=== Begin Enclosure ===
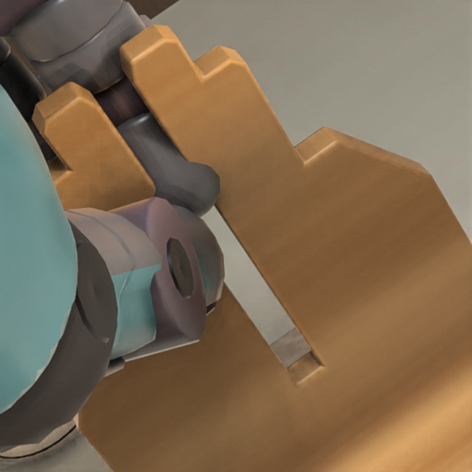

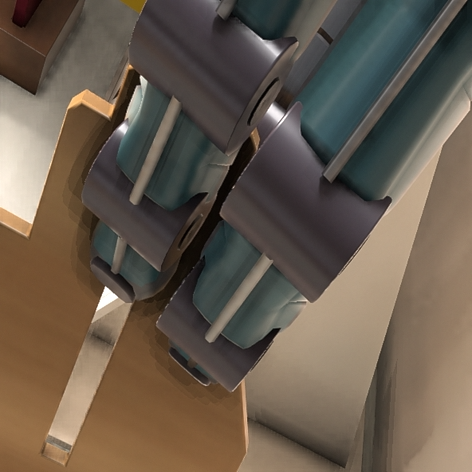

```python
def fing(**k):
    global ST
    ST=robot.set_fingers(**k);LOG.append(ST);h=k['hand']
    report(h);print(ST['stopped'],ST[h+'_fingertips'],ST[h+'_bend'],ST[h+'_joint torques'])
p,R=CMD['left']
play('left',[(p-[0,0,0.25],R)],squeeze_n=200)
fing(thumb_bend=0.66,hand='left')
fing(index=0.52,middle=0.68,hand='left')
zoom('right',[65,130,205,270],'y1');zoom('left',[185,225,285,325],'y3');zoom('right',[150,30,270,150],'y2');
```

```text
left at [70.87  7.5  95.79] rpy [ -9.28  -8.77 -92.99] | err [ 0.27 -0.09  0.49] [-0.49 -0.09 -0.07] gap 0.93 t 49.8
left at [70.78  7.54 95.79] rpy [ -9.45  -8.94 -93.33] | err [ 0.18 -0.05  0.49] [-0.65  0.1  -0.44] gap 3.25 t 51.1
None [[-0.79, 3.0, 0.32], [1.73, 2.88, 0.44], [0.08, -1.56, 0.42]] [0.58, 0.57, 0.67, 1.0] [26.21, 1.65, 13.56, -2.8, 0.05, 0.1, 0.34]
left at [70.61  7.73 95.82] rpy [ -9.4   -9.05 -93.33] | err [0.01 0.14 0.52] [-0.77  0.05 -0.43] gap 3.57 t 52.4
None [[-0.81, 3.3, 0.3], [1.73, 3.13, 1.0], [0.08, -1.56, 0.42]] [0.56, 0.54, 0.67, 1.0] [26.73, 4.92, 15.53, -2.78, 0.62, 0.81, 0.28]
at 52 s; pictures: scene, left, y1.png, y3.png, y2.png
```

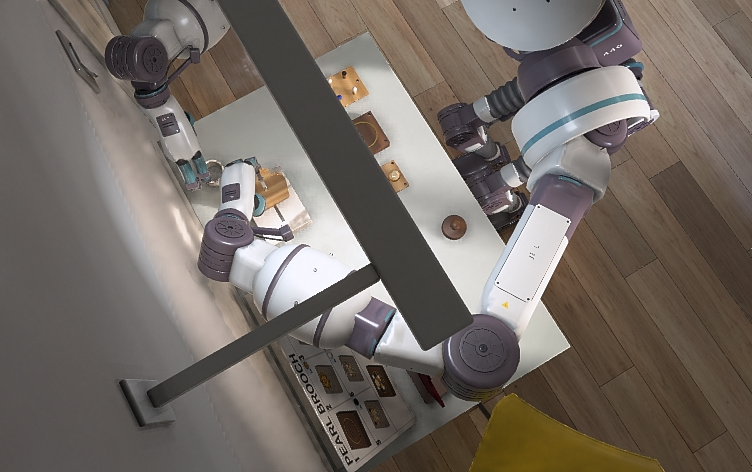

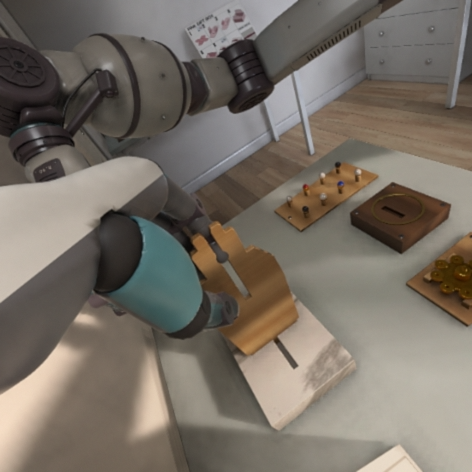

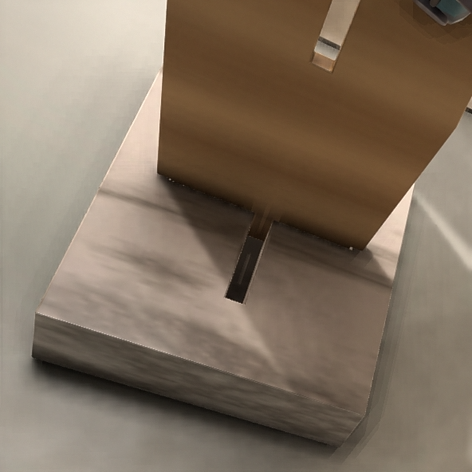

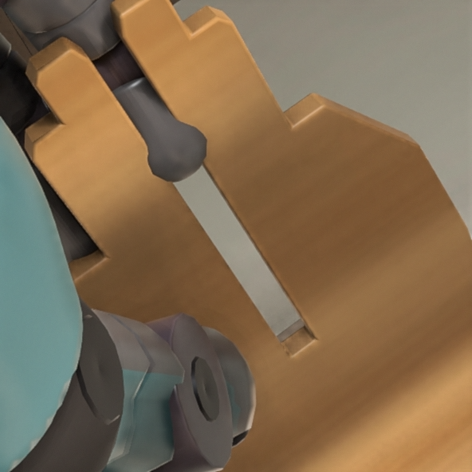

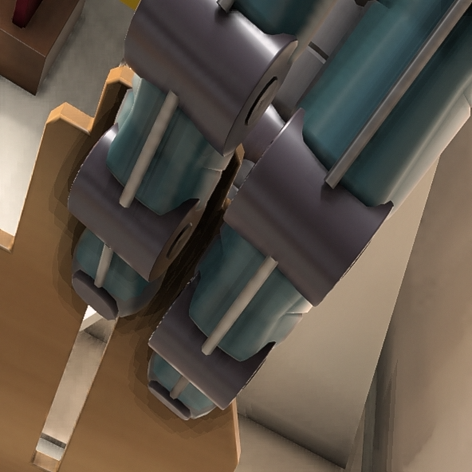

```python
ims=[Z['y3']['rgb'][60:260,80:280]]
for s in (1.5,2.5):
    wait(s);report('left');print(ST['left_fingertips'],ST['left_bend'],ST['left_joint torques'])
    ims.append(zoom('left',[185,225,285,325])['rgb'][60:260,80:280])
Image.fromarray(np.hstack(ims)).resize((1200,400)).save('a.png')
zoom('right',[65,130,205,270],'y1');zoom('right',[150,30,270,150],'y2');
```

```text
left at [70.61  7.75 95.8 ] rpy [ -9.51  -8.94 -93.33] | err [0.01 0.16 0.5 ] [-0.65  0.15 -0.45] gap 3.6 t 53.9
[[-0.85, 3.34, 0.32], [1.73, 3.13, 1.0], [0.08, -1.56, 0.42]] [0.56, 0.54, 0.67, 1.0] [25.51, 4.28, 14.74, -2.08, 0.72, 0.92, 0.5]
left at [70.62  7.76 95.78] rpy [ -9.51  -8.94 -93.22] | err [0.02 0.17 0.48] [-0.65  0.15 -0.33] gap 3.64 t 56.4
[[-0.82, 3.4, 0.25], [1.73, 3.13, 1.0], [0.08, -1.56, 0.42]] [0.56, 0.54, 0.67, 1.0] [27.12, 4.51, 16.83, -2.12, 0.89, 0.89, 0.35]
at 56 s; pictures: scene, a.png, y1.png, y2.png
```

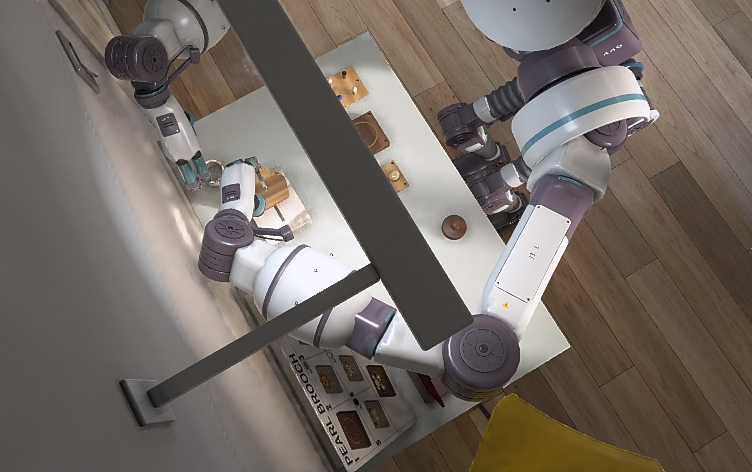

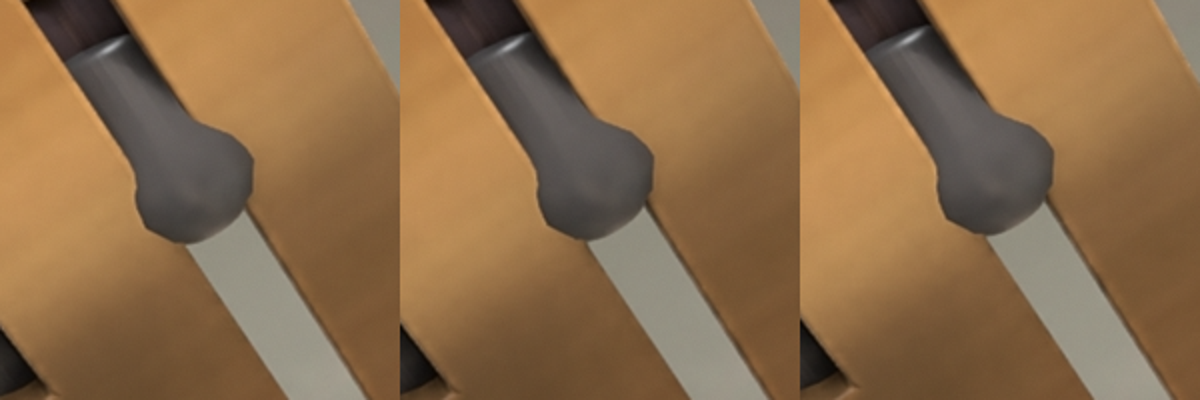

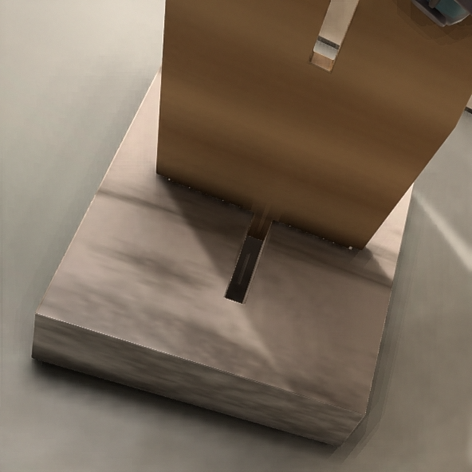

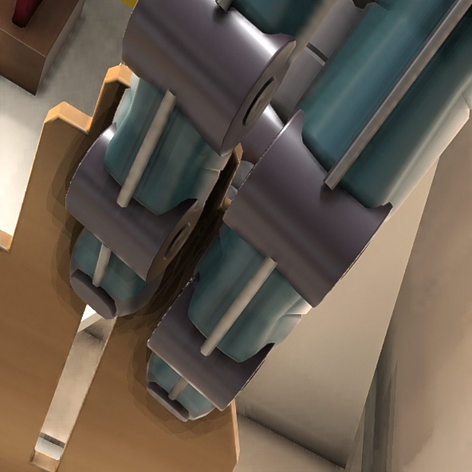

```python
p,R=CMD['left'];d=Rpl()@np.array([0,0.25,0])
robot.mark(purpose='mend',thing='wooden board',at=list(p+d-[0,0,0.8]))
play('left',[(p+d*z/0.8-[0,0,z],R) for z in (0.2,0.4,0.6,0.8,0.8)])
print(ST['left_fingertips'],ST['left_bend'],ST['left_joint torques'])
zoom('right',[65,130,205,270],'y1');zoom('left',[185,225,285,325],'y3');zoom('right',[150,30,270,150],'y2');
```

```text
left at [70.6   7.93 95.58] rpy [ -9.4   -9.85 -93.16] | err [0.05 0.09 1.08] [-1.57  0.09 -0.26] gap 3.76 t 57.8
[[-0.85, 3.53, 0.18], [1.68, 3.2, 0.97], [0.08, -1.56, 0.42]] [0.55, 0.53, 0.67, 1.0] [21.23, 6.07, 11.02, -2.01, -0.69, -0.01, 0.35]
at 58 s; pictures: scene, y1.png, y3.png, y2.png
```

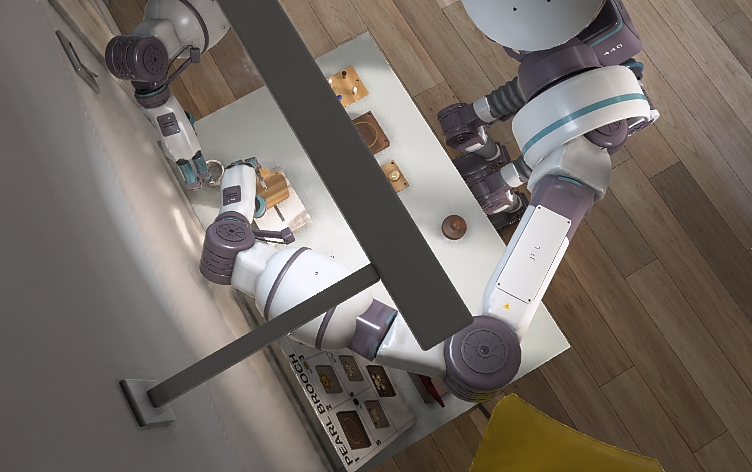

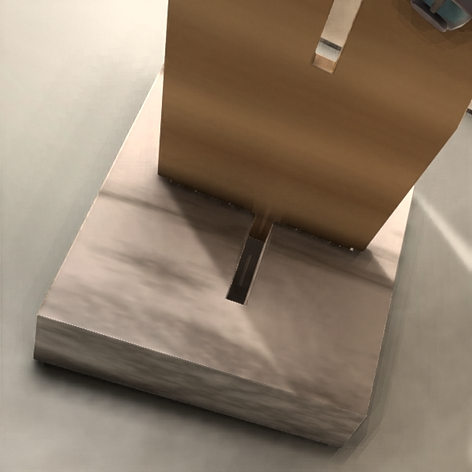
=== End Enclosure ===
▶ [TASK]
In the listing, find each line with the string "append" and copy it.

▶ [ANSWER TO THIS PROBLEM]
    ST=robot.set_fingers(**k);LOG.append(ST);h=k['hand']
    ims.append(zoom('left',[185,225,285,325])['rgb'][60:260,80:280])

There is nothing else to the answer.